“The Lost Girl”, Sangu Mandanna
Published August 28, 2012
Eva’s life is not her own. She is a creation, an abomination—an echo. Made by the Weavers as a copy of someone else, she is expected to replace a girl named Amarra, her “other”, if she ever died. Eva studies what Amarra does, what she eats, what it’s like to kiss her boyfriend, Ray. So when Amarra is killed in a car crash, Eva should be ready.
But fifteen years of studying never prepared her for this.
Now she must abandon everything she’s ever known—the guardians who raised her, the boy she’s forbidden to love—to move to India and convince the world that Amarra is still alive.
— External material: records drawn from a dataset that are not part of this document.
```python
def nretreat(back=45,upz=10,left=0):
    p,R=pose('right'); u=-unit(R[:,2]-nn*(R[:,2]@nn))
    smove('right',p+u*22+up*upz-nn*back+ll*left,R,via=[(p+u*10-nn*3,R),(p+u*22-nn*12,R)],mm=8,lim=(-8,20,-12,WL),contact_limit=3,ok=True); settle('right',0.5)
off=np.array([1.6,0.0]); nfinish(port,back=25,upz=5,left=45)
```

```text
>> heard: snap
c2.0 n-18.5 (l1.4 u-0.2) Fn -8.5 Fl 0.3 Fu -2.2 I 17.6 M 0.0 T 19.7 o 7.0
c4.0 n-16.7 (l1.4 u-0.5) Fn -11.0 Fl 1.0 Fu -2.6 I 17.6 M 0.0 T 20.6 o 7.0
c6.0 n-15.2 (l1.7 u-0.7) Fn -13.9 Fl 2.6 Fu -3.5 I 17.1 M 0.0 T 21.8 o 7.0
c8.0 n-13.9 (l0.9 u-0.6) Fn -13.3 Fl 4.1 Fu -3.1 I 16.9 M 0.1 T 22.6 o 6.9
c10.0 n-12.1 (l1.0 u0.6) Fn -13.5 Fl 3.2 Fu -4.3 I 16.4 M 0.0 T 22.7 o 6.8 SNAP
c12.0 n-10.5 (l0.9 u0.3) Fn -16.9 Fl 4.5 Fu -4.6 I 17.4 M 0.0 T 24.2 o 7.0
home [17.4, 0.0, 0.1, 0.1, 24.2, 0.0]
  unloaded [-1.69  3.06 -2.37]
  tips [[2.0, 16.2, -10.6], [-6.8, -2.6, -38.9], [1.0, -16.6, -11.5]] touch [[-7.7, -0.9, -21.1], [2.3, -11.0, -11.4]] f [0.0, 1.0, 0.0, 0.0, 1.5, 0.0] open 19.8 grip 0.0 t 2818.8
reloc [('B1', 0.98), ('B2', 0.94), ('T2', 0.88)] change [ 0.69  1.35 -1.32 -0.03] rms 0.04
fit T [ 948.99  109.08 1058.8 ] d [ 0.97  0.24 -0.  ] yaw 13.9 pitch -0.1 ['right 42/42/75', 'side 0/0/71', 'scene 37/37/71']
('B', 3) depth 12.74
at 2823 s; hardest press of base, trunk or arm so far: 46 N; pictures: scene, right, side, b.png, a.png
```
What Eva finds is a grief-stricken family; parents unsure how to handle this echo they thought they wanted; and Ray, who knew every detail, every contour of Amarra. And when Eva is unexpectedly dealt a fatal blow that will change her existence forever, she is forced to choose: Stay and live out her years as a copy or leave and risk it all for the freedom to be an original. To be Eva.
“What is this power the dead have over the ones they leave behind? It’s strange and beautiful and frightening, this deathless love that human being continue to feel for the ones they’ve lost.”
The Lost Girl was published back in 2012, but it feels ahead of its time in both premise and execution. The concept is striking: Eva is an “echo,” a copy created to take over a person’s life if the original (Amarra) dies. She’s been trained since childhood to live as someone else—to mimic Amarra’s quirks, her relationships, her entire existence—yet Eva has never truly allowed to be herself. It’s a premise that’s equal parts sci-fi and deeply human, and Mandanna explores it with nuance and heart.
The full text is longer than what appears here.